Yoshitoshi’s series Thirty-two Aspects of Customs and Manners represents a different side to his novel style and impact on future generations of Japanese printmaking. Thirty-two Aspects of Customs and Manners consisted of images of beautiful women (bijin-ga) in various settings. The series was unprecedented in its representation of women from across Japanese history and social class, including portraits of court ladies, housewives, business women, servants, courtesans and prostitutes as well as its more realistic renderings of the women’s facial expressions and figures in three-quarter view. With sensuous attention to fashion of modern women emphasized by newly available aniline dyes, Yoshitoshi’s various beauties, such as the woman in Wanting to Go Abroad (1877–78), anticipate the intimate compositions his successors would create of stylish women during the New Prints (shin-hanga) Movement in early 20th c. Japan.

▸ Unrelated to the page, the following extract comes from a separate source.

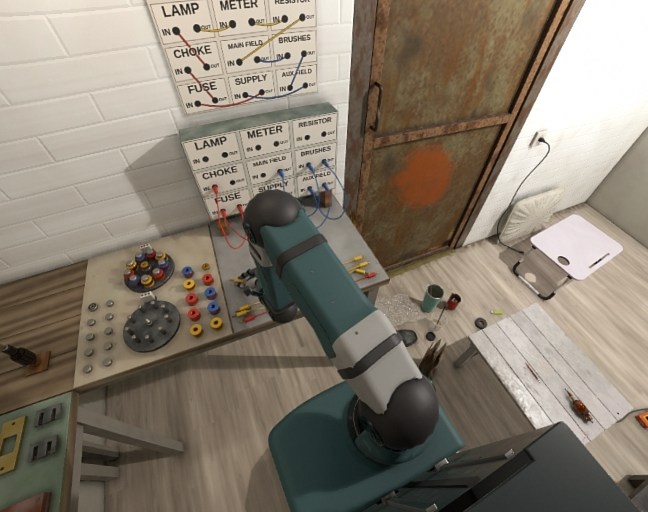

Although his woodblock prints are now regarded and collected as high art, Yoshitoshi’s legacy as a popular artist continues to be celebrated today in contemporary tattoo culture. While tattoos have remained relatively taboo throughout most of Japanese history, decorative tattooing (irezumi) blossomed among the popular culture of the Yoshiwara pleasure districts and working class during the Edo period. Tattoo designs often evolved alongside woodblock prints and Kabuki theater plays. Yoshitoshi was well known for showcasing the beauty of tattoo motifs of his time in many of his prints, especially those featuring kabuki actors and the series Strong Heroes of the Water Margin (1868). His particularly imaginative, detailed renderings of tattoos in many of his works provide fascinating records of Japanese tattoo culture that continues to mesmerize woodblock print and tattoo aficionados alike. A number of his prints even take up the process of tattooing as subject matter. A scene from Thirty-two Aspects of Customs and Manners (1888), for example, shows a young courtesan receiving a tattoo with the character for love, likely the beginning of a tattoo for her lover.

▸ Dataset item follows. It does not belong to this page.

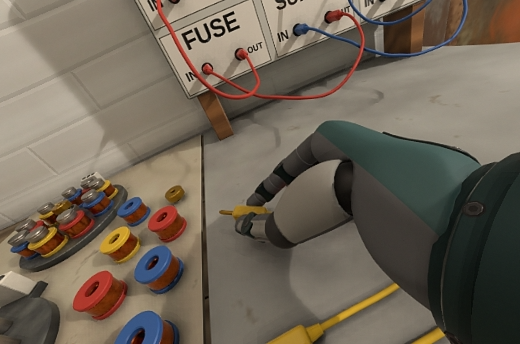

Yoshitoshi’s designs for scenes from Tales of the Water Margin (Suikoden), a 14th c. Chinese epic popular in Japan, showcase incredibly meticulous tattoos on the bulging muscles of heroic renegades who battled on behalf of the poor and oppressed. In late Edo, these ukiyo-e inspired compositions from Tales of the Water Margin were sometimes employed as subversive symbolism for the tattoos of vigilantes who rebelled against the authority of the shogunate. This subject matter still resonates with contemporary tattoo artists today and is referenced in their work. Los Angeles-based Christopher D. Brand’s tattoo series,108 Artists of Los Angeles, for example, interweaves iconography from Tales of the Water Margin with 1980's Los Angeles Chicano history and tattoo culture. (The profound influence of ukiyo-e on tattoos and their interconnected history was recently explored in the exhibition Perseverance: Japanese Tattoo Tradition in a Modern World (2014), organized by the Japanese American National Museum.)

In addition to tattoos, the influence of Yoshitoshi’s innovative designs continue to reverberate across contemporary art, illustration and design. The artist’s striking ability to recast Japan’s past through a modern lens enabled him to redefine the woodblock print in a progressively global world. His seamless integration of western and Japanese techniques, merging past and present, make his compositions feel thoroughly modern and continually provide inspiration to all who encounter his work.